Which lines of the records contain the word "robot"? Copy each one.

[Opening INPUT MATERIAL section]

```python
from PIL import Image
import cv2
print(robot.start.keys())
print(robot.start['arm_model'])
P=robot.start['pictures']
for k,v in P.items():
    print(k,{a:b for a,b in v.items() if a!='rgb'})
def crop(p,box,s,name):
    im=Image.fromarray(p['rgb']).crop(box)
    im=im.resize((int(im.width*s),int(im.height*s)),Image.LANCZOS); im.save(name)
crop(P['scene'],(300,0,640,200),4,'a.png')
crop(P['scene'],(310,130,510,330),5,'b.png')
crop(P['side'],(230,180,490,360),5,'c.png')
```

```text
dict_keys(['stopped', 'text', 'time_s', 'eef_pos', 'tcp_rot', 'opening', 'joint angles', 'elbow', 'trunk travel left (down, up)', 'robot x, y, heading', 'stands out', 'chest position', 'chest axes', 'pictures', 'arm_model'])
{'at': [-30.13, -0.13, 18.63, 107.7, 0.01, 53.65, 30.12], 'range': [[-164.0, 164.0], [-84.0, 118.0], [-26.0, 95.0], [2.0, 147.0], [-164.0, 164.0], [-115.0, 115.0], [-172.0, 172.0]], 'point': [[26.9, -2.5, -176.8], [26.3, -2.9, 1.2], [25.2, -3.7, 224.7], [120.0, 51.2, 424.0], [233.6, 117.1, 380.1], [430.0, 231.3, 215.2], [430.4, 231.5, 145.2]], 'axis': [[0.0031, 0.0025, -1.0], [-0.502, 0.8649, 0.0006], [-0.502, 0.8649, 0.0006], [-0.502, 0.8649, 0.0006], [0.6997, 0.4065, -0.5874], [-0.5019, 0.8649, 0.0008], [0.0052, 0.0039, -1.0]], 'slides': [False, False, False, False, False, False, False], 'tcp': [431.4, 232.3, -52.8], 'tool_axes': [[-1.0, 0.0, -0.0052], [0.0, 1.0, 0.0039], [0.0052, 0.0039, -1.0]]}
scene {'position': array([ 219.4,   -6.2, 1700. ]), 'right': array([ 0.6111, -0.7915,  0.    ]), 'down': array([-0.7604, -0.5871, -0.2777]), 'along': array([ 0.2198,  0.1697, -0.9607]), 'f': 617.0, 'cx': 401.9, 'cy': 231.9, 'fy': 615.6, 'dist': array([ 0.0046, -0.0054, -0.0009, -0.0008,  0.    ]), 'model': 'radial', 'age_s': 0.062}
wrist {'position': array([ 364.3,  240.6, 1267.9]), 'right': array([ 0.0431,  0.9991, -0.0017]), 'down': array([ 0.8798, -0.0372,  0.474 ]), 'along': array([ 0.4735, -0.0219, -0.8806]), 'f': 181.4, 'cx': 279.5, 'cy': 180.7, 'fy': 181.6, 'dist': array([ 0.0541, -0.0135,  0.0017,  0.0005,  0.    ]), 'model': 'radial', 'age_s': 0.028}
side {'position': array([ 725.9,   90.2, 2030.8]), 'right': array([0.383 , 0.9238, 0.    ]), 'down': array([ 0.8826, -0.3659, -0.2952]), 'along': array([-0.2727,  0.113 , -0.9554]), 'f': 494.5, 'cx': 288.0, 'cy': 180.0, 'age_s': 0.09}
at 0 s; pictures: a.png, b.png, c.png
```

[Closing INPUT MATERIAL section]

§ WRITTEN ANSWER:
print(robot.start.keys())
print(robot.start['arm_model'])
P=robot.start['pictures']
dict_keys(['stopped', 'text', 'time_s', 'eef_pos', 'tcp_rot', 'opening', 'joint angles', 'elbow', 'trunk travel left (down, up)', 'robot x, y, heading', 'stands out', 'chest position', 'chest axes', 'pictures', 'arm_model'])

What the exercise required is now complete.